Au-delà des interprétations, il faut aussi faire des accessoires et des décors. C'est la mission du père de Lydia et de Pete, un type à l'enthousiasme intarrissable qui se sert de vidéos YouTube, de cables et d’énormément de polystyrène pour créer un Xénomorphe et un Chestburster plausibles pour presque rien.

Tout du long, l’incongruité de toute cette entreprise est traitée avec respect et beaucoup de joie. On n'a jamais l’impression en regardant le film qu’il se moque des participants et de leurs efforts. Au contraire, on y sent une véritable affection pour tous ces gens. En effet, quoique les enjeux soient assez modestes (pas de grand drame ici, ni de gens qui sortent en plein spectacle ou de révélations renversantes), le dernier tiers du film, qui se passe à Londres, est authentiquement émouvant et chargé de tension, car on sent la nervosité de la troupe et de l’équipe au moment de tout monter, puis la bouffée de joie et d'euphorie qui suit quand le public leur réserve un accueil exalté. Les cartons qui apparaissent à l'écran à la fin du film font l’effet de moments de triomphe du genre qui vous donnent envie de lancer ses poings vers le ciel.

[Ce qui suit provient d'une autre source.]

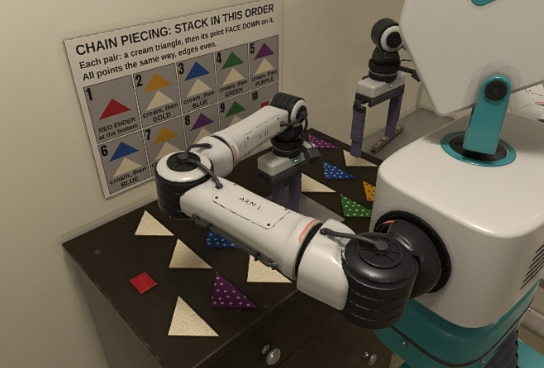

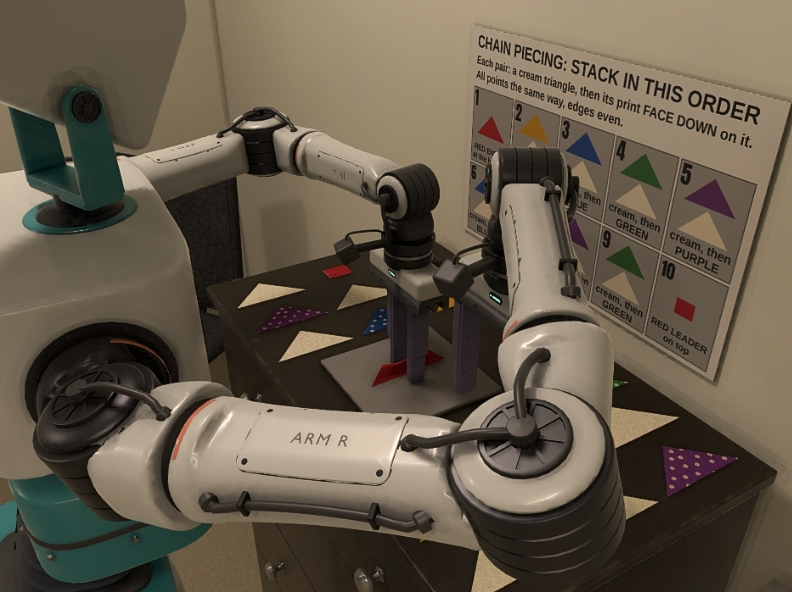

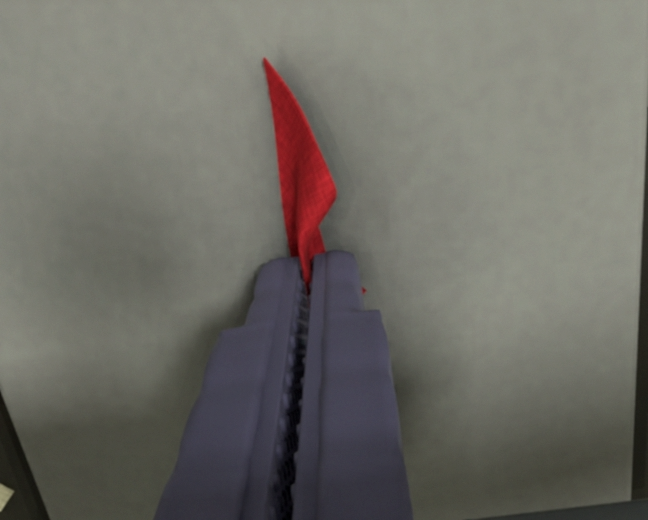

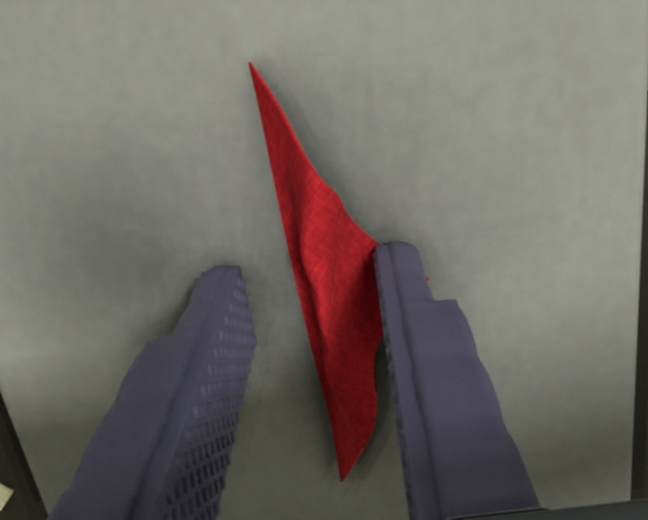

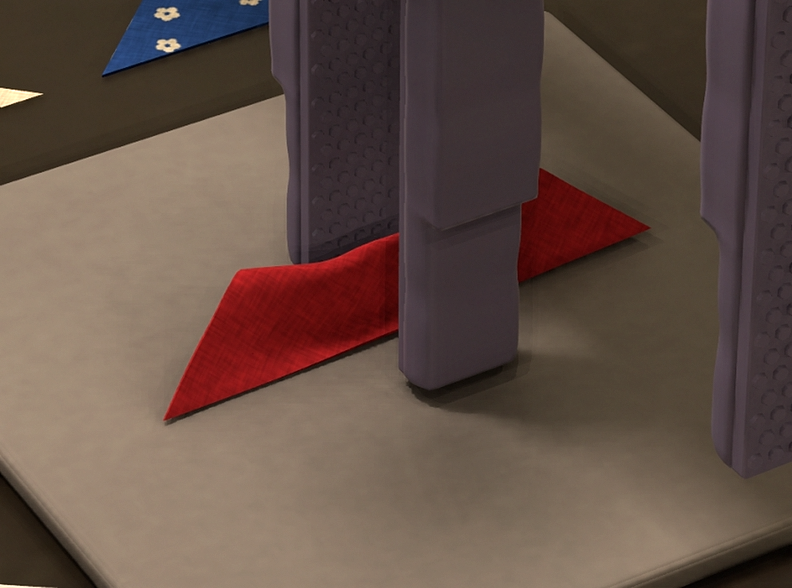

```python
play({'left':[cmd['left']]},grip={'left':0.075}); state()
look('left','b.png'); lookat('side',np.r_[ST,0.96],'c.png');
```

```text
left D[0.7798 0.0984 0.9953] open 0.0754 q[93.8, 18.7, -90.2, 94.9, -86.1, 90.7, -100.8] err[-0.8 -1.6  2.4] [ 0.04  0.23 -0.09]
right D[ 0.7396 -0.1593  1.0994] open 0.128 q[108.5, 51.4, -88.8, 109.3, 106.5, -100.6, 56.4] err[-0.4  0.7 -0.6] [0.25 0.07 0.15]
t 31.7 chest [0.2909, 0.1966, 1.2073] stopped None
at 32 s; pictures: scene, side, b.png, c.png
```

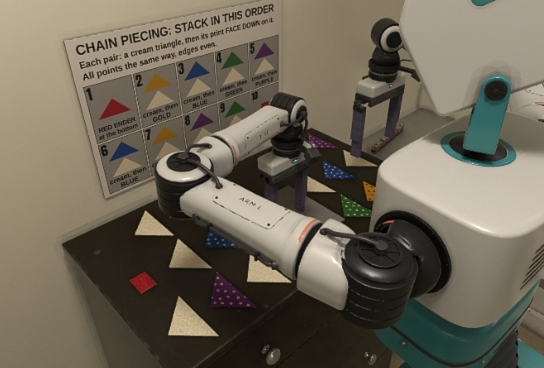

De leur côté, Kummer et Harvey jouent autant que possible avec le format pour essayer d’élever le film (au lieu d'en faire une succession de têtes parlantes). Des graphismes façon conquête de l'espace, quelques animations mignonnes (un bus qui flotte dans l’espace), des extraits de l’original de Scott et quelques autres astuces (les bus filmés par en-dessous pour donner l’impression de navettes spatiales) donnent au film un élan très cinématographique, même s’il reste plus adapté pour la VàD ou la télévision.

Un des rares problèmes du film est le fait qu'il n'aborde jamais la question du ton qui était souhaité par les conducteurs pour leur pièce : l'idée était-elle au départ qu'elle soit prise au sérieux ou à aucun moment ? Quoiqu'il en soit, sans surprise, le public londonien la reçoit avec un humour plein d’ironie. L’engagement des réalisatrices elles-mêmes pour amener le spectacle à Londres aurait aussi pu être couvert plus en profondeur.

Mais ce ne sont que des critiques de détail sur un documentaire autrement vraiment amusant, touchant et sincère qui célèbre le fait que l'ambition créative jaillit parfois dans les endroits les plus improbables.

Après la première internationale du film au festival SXSW (après une première mondiale organisée l’année dernière au Frightfest de Londres), le film devrait piquer quelques curiosités sur le circuit des festivals dédiés au documentaire et au cinéma de genre avant de se trouver une place confortable dans le monde de la VàD. On ne serait pas surpris non plus si (selon ce que permettra la pandémie) notre troupe de conducteurs se voyait invitée à jouer la pièce dans d’autres endroits du globe.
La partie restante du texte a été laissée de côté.